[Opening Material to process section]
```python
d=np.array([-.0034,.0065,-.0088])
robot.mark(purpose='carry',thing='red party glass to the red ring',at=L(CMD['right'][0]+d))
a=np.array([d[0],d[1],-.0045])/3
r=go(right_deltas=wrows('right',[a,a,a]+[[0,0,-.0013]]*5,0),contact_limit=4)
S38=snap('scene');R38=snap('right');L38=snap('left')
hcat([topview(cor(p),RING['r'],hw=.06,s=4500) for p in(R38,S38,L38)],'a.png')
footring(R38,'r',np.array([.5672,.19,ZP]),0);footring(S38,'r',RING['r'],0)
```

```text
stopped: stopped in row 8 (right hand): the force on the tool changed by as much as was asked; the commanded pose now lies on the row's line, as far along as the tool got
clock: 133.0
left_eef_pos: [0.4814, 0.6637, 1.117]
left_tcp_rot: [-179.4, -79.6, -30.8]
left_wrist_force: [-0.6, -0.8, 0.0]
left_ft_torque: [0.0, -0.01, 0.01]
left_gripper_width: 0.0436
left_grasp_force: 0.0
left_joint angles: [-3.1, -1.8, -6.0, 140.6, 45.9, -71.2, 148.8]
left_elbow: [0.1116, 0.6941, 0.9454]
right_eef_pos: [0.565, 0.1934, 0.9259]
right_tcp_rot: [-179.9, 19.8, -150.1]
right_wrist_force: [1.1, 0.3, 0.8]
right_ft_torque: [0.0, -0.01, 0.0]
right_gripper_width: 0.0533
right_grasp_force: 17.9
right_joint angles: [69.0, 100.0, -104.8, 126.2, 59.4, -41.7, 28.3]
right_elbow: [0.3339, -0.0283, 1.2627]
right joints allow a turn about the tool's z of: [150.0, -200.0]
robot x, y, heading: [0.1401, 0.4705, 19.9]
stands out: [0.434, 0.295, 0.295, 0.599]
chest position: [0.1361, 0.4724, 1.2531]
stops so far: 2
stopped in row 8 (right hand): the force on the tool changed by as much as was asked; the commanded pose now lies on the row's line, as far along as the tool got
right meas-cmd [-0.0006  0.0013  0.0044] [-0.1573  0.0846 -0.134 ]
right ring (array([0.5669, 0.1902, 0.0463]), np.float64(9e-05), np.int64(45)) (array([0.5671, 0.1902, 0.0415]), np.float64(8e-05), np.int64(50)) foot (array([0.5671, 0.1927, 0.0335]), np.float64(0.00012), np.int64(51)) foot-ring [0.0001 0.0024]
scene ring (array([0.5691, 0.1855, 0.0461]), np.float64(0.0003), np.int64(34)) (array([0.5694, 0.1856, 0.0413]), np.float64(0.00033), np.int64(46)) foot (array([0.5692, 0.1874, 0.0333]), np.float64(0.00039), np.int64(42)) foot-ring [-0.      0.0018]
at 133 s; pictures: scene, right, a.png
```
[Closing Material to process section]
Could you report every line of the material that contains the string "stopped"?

stopped: stopped in row 8 (right hand): the force on the tool changed by as much as was asked; the commanded pose now lies on the row's line, as far along as the tool got
stopped in row 8 (right hand): the force on the tool changed by as much as was asked; the commanded pose now lies on the row's line, as far along as the tool got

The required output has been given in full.